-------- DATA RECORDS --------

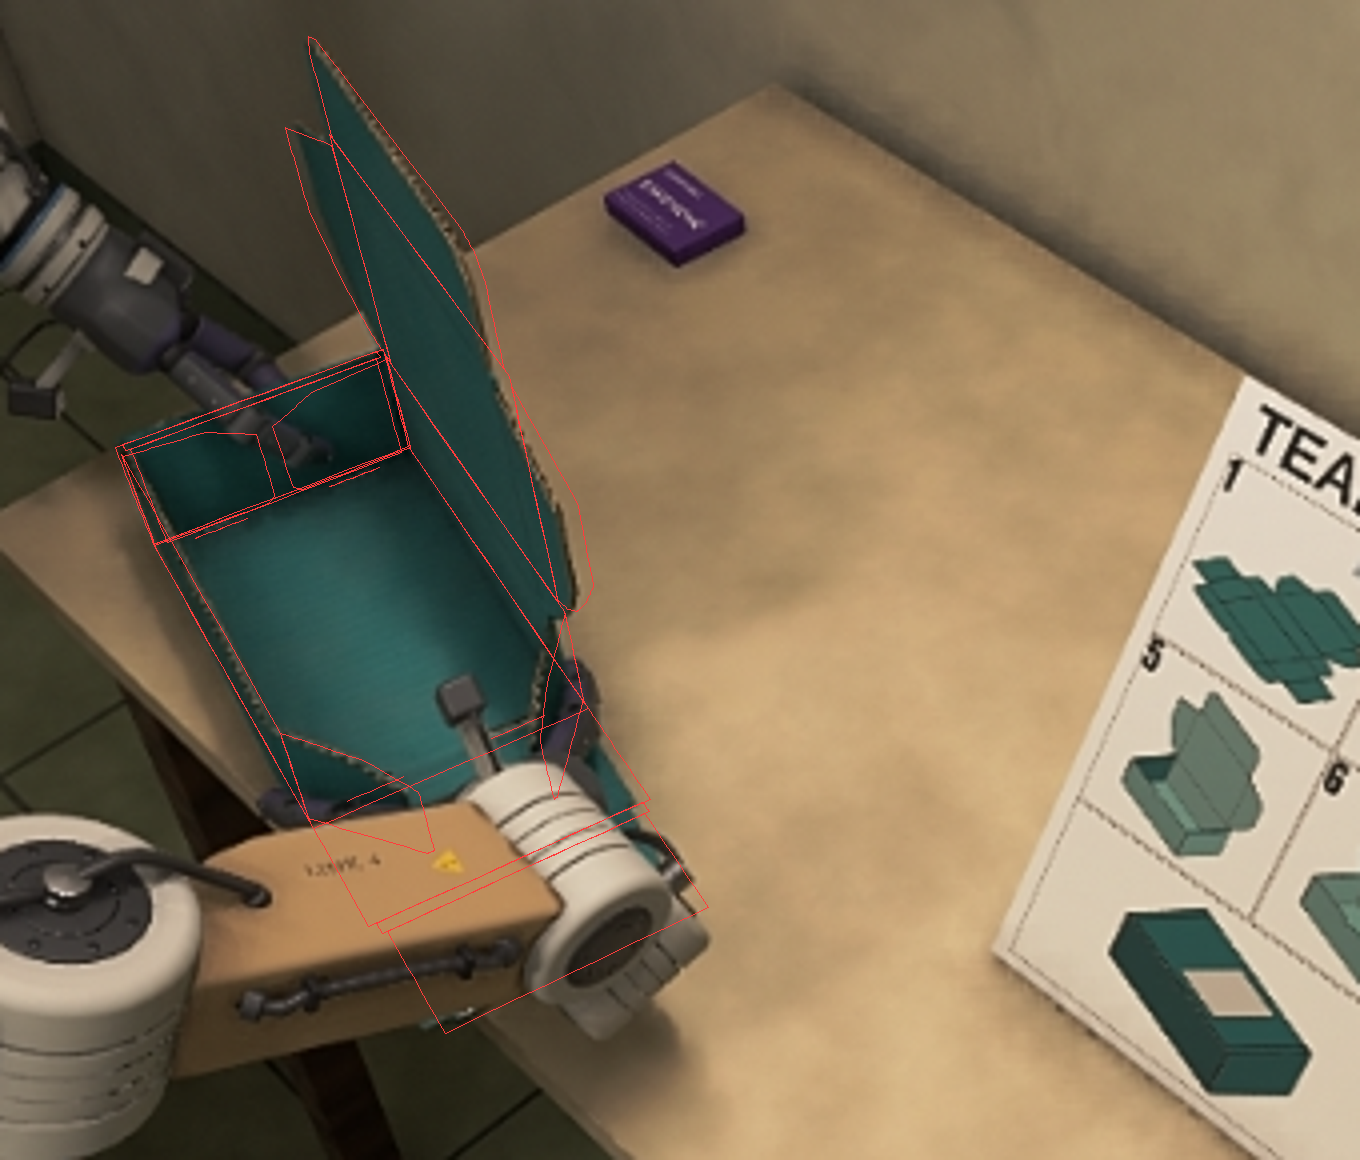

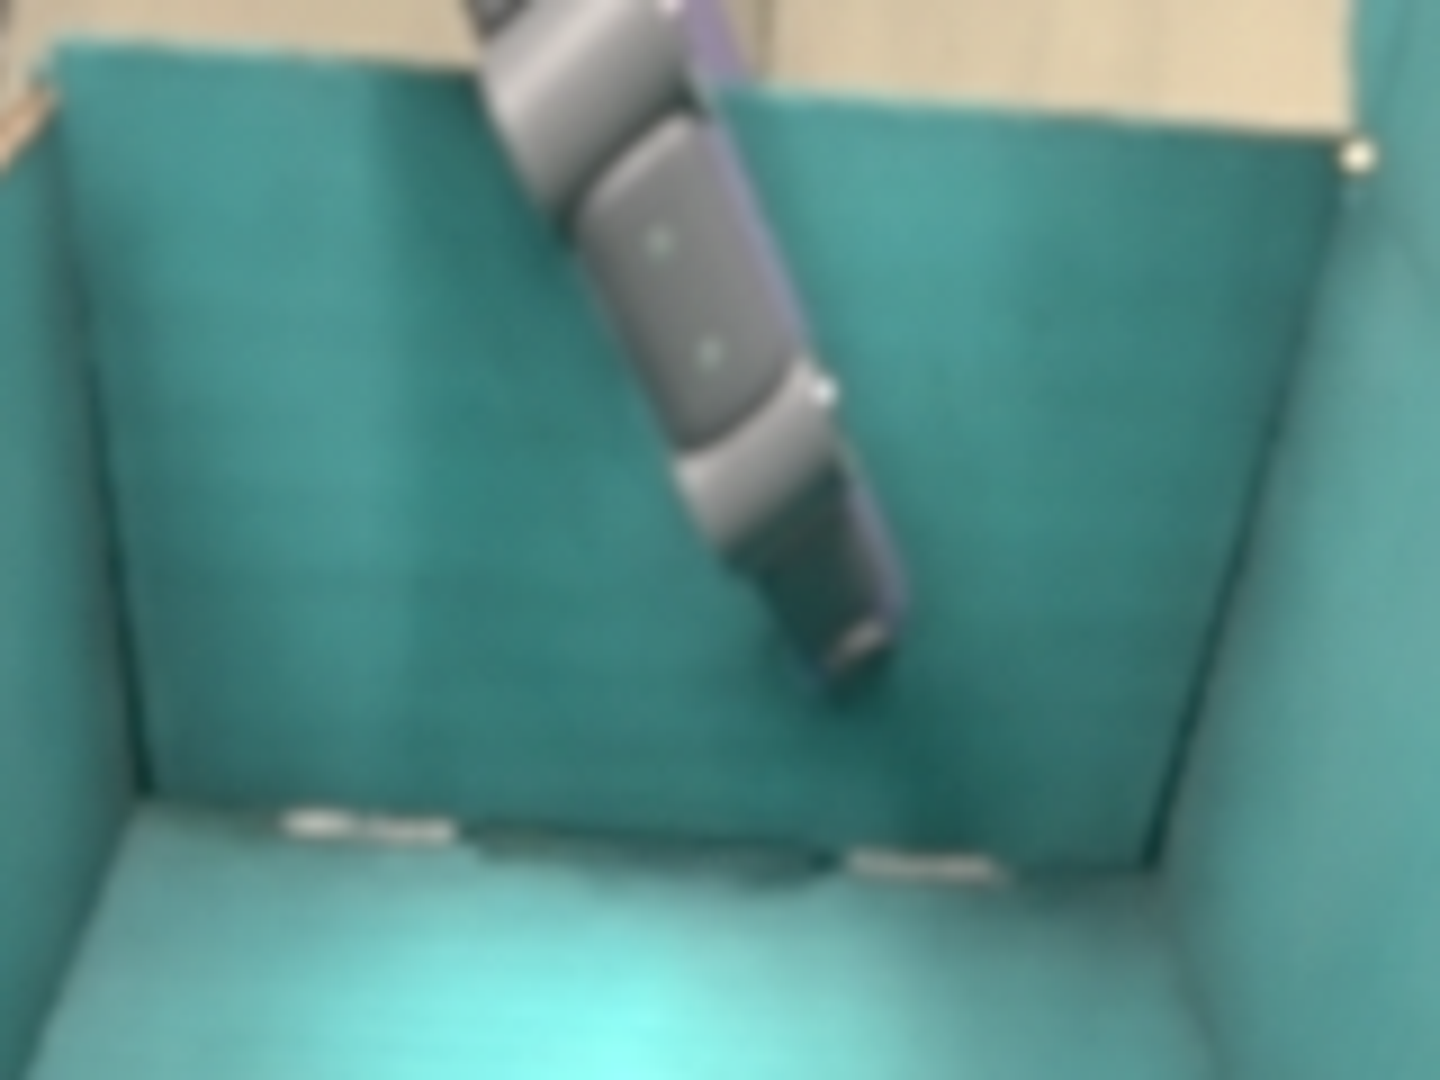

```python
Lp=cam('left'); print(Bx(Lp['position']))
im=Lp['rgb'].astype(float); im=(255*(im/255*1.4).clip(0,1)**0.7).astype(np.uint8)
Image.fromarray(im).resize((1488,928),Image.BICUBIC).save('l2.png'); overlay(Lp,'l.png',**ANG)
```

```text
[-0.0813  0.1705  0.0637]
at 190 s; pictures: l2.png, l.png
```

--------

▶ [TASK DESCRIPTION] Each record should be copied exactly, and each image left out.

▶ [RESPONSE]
```python
Lp=cam('left'); print(Bx(Lp['position']))
im=Lp['rgb'].astype(float); im=(255*(im/255*1.4).clip(0,1)**0.7).astype(np.uint8)
Image.fromarray(im).resize((1488,928),Image.BICUBIC).save('l2.png'); overlay(Lp,'l.png',**ANG)
```

```text
[-0.0813  0.1705  0.0637]
at 190 s; pictures: l2.png, l.png
```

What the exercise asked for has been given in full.